Minggu, 16 Januari 2011 12:18 WIB News Share :

Dikeruk 8 jam lebih, jalan Magelang-Yogya berhasil dibuka kembali

Magelang –– Setelah sempat ditutup semalam akibat banjir lahar dingin, akhirnya Jalan Raya Magelang-Yogyakarta di Km 23 berhasil dibuka kembali. Namun arus lalu lintas masih tersendat.

Pantauan detikcom, arus lalu lintas dari arah Semarang menuju ke Yogyakarta bisa melewati kembali jalan raya Magelang-Jogjakarta namun masih padat merayap. Jalan berhasil dibuka setelah petugas Bina Marga beserta Satlantas Polres Magelang menurunkan tiga buah alat berat untuk mengeruk material lahar dingin yang menimbun jalan Raya Magelang-Yogyakarta semalam.

Tiga alat berat ini bekerja selama kurang lebih delapan jam lebih untuk melakukan pengerukan material yang membentuk aliran sungai yang melintasi jalan Raya Magelang-Yogyakarta dengan ketebalan lebih dari 50 sentimeter dengan lebar 100 meter.

Namun, sisa-sisa material pengerukan sampai saat ini masih menggunung di tepi jalan. Untuk itu, bagi para pengguna kendaraan agar lebih berhati-hati karena di sepanjang jalan raya Magelang-Jogjakarta selain material pasir dan lumpur, aliran air dari Kali Putih masih mengalir hampir separoh jalan lebih.

Terutama di bekas timbunan material banjir lahar dingin yang membentuk aliran sungai seperti pada masa tahun 1940-an. Pasalnya, separuh jalan aspalnya sudah tergerus oleh terjangan banjir lahar dingin untuk yang keempat kalinya ini.

Purwanto (45) warga Desa Jumoyo, Kecamatan Salam, menyatakan banjir yang terjadi semalam terhitung masih kecil karena sudah dilakukan normalisasi Kali Putih paska banjir yang ketiga kalinya pada Minggu (09/01/2011) yang terbesar.

“Semalam banjir hanya air, lumpur dan kerikil sehingga tidak begitu lama menutup jalan Raya Magelang-Yogyakarta,” tegas Purwanto.

Budi Santoso (55) petugas pengawas lapangan Bina Marga menyatakan tergerusnya aspal yang sudah separu jalan raya Magelang-Yogyakarta Km 23 itu akibat hantaman keras batu-batu serta gerusan banjir lahar dingin.

Selain itu, ditambah lagi dengan normalisasi Kali Putih yang belum selesai kemudian datang banjir lahar dingin kembali yang sempat menjebolkan talud sepanjang kurang lebih 20 meter yang belum permanen.

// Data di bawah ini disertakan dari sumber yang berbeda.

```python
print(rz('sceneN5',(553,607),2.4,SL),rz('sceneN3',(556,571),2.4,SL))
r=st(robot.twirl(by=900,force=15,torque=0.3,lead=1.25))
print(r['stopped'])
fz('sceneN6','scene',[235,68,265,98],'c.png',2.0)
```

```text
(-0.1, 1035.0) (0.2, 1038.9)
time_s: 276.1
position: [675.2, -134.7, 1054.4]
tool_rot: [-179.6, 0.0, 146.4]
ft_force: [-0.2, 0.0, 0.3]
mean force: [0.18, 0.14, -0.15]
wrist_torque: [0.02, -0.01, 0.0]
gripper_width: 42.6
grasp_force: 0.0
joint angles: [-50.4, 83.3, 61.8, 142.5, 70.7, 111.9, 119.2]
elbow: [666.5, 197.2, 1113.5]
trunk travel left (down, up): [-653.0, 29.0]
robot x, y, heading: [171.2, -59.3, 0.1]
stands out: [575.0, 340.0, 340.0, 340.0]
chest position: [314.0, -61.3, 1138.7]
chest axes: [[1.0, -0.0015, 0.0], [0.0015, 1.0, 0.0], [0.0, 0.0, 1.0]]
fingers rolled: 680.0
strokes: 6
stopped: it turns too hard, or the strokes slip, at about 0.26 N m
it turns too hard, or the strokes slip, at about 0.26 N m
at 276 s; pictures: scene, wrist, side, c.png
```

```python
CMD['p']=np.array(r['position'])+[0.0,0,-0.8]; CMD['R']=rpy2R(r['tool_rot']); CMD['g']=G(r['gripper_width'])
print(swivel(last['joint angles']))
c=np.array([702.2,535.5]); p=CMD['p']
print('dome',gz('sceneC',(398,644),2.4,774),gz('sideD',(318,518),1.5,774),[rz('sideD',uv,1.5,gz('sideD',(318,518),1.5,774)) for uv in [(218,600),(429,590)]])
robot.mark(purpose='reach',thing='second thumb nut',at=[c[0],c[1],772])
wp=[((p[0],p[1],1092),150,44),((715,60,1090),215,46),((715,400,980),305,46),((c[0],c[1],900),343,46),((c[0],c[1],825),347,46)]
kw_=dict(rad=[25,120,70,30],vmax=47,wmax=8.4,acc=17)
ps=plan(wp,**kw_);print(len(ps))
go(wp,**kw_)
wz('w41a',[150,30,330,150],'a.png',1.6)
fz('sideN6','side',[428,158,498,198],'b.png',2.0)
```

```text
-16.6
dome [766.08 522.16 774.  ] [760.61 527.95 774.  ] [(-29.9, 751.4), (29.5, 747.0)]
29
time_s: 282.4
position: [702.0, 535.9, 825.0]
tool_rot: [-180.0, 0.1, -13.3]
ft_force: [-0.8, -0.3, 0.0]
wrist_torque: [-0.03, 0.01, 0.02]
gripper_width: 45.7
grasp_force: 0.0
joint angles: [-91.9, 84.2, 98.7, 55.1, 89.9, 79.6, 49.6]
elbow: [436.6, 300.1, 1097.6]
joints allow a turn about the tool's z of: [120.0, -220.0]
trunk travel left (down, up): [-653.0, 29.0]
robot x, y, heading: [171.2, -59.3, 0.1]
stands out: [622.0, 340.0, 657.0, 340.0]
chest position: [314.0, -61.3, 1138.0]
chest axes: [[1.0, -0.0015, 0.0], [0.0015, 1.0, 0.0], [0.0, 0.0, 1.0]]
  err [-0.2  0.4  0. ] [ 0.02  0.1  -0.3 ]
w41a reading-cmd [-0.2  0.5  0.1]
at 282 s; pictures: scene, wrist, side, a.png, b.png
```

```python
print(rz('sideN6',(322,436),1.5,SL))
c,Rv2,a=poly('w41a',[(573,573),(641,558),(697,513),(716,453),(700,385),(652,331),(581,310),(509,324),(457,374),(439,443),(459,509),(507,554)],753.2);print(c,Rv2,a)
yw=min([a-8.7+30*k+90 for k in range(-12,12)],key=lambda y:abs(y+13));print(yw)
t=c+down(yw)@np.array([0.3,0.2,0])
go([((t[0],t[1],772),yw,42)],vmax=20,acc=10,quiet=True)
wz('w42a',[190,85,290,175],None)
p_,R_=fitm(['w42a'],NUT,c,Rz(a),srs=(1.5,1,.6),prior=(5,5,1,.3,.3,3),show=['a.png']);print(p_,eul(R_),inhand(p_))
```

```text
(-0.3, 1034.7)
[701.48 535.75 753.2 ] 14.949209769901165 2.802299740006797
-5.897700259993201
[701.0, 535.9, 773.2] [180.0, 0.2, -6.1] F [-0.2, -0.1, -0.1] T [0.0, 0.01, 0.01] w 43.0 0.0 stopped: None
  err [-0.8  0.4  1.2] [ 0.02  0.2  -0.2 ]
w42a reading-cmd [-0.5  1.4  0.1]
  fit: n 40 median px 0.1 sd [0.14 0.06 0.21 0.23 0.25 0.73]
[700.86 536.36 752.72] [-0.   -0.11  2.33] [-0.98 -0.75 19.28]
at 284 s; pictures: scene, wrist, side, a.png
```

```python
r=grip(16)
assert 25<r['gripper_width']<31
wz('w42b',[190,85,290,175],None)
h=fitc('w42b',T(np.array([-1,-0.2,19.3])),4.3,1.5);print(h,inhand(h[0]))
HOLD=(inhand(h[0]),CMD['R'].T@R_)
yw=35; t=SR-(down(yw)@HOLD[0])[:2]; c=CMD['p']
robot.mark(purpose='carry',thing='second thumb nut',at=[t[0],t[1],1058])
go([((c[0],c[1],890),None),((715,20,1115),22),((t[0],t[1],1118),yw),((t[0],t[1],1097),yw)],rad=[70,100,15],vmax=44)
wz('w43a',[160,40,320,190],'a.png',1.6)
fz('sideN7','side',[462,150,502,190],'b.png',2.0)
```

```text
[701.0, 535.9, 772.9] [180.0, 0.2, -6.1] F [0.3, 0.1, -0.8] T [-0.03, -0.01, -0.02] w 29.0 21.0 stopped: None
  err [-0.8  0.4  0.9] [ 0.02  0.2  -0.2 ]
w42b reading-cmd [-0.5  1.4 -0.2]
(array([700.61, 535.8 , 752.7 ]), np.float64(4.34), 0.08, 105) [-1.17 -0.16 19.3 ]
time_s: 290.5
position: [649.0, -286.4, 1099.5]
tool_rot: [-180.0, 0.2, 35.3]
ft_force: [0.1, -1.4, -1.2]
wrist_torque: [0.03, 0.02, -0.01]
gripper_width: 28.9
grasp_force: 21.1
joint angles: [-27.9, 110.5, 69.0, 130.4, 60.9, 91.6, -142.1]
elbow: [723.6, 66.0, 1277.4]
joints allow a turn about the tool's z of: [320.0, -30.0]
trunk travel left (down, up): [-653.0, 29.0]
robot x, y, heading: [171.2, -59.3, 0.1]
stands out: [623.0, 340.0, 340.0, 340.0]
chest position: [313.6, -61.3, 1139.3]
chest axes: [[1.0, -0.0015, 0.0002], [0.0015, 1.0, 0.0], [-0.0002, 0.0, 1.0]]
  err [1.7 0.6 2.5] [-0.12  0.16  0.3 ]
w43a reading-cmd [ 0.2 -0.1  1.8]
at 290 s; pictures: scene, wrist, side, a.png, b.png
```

“Talud belum permanen hanya dari tumpukan batu dan pasir sehngga karena semalam arus banjir terhitung tinggi maka talud jebol dan bocor mengakibatkan meluapnya Kali Putih,” tegas Budi.

dtc/tya

lowongan pekerjaan
CV MITRA RAJASA, informasi selengkapnya KLIK DISINI

Kolom

GAGASAN
Intelek Banal Kampus Milenial

Gagasan ini dimuat Harian Solopos edisi Sabtu (9/12/2107). Esai ini karya Adi Putra Surya Wardhana, alumnus Program Studi Ilmu Sejarah Fakultas Ilmu Budaya Universitas Sebelas Maret. Alamat e-mail penulis adalah adiputra.48697@gmail.com. Solopos.com, SOLO — Beberapa waktu lalu beberapa kawan yang menempuh…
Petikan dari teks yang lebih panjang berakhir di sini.